The FDA this week released warning letters it sent to 2 medical device manufacturers in response to letters related to previous inspections at craniofacial implant maker Kelyniam Global and dialysate maker Diasol.
The federal watchdog said it was responding to a letter it received from Director Dr. Mark Smith at Kelyniam in June after having inspected the company’s Canton, Conn.-based facilities in May, and outlined a total of 7 violations in its response to the company.
The 1st violation the FDA mentioned was a failure to establish and maintain design change procedures, mentioning a new temporal suture system feature to the company’s cranial implants and an integrated fixation system added as an option on its implants and other changes that were not appropriately recorded.
The FDA said it reviewed the company’s response to the violation and concluded “that it is not adequate,” saying that despite providing a timeline for corrective actions, the company had not provided supporting documentation.
The 2nd violation noted was a failure to evaluate complaints to “determine whether the complaint represents an event which is required to be reported to the FDA,” which the agency said it had received a response to and again concluded that it was inadequate, with similar issues to the 1st violation.
The last 5 violations, including failure to demonstrate that devices were manufactured in accordance with a device master record, a failure to validate processes, a failure to establish procedures for accepting incoming products, a failure of management to review suitability and effectiveness of quality systems and a failure to establish corrective and preventive actions procedures were met with similar complaints about supporting documentation from the FDA.
The federal watchdog instructed the company to take prompt action and notify it within 15 business days, according to the warning notice.
In its letter to Diasol, the FDA said it was responding to an earlier letter it received from the company in July relating to a June inspection of its San Fernando, Calif.-based facilities.
In the response, the federal watchdog noted 15 violations it did not deem the company had appropriately responded to.
The 1st violation mentioned by the FDA was a failure to develop, conduct, control and monitor production processes to ensure device conformity.
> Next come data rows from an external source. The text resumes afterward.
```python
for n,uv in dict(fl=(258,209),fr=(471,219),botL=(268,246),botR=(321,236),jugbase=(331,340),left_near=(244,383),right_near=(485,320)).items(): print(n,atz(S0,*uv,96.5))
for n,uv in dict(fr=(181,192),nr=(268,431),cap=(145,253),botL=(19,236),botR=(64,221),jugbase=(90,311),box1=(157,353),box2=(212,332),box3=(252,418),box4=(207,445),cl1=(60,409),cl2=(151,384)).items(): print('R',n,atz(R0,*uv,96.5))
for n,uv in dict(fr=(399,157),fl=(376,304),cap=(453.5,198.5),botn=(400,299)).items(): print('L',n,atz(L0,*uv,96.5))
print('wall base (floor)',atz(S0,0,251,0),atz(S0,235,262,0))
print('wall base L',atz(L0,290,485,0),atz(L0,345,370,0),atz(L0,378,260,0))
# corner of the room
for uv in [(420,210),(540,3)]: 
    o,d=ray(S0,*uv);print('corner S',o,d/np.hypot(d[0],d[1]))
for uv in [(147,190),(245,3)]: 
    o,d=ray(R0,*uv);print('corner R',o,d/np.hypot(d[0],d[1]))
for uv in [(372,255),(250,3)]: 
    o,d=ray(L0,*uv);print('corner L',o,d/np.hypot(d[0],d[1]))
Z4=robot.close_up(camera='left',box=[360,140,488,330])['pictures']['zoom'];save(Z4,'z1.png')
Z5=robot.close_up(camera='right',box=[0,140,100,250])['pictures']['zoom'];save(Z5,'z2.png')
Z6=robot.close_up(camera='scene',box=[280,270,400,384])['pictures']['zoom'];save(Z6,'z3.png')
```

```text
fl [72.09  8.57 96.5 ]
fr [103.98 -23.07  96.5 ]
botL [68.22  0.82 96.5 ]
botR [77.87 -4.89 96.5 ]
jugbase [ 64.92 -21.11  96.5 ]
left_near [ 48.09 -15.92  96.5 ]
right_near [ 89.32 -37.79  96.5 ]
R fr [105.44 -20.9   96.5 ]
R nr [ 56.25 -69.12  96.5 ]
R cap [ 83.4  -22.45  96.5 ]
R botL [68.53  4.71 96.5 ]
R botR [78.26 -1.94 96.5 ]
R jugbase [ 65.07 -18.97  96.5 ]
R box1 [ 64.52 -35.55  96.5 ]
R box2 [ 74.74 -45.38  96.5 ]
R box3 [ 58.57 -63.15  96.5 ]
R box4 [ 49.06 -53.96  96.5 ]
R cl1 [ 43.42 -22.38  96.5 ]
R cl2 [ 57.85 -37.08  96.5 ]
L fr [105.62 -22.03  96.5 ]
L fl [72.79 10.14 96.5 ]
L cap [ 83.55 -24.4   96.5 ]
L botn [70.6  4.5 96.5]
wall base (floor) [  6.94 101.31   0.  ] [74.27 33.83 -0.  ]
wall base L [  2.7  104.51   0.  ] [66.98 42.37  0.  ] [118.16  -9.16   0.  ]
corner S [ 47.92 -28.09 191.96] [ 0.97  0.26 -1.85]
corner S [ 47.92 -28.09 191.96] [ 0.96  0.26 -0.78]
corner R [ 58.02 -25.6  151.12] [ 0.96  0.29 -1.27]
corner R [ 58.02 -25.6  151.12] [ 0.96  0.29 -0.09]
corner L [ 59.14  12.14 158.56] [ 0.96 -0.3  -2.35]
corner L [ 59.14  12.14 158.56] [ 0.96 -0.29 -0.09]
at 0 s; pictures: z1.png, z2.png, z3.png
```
The agency said it received a response from the company, and that the response was not acceptable, providing a list of corrections the company still had to make.
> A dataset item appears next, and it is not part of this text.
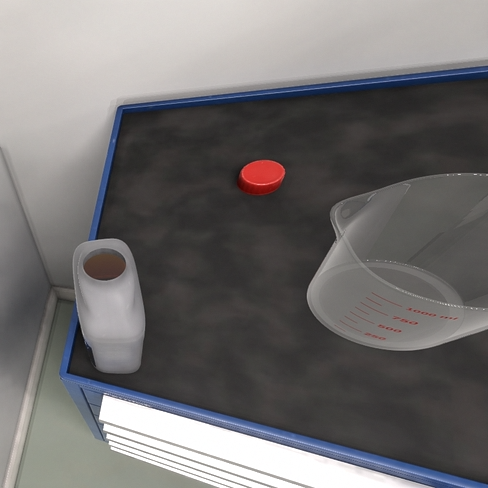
Additional violations included a failure to establish and maintain a design history file for each of its devices, a failure to establish and maintain procedures for device design verification, a failure to establish and maintain procedures to control device design to ensure they meet design requirements, a failure to complete a device master record, a failure to establish and maintain procedures ensuring finished products meet acceptance criteria and a failure to ensure manufacturing equipment met requirements.
For each violation, the FDA laid out a number of different objections, with the agency again requesting a response within 15 days from the company with threats of seizure, injunction and civil money penalties, according to the warning notice.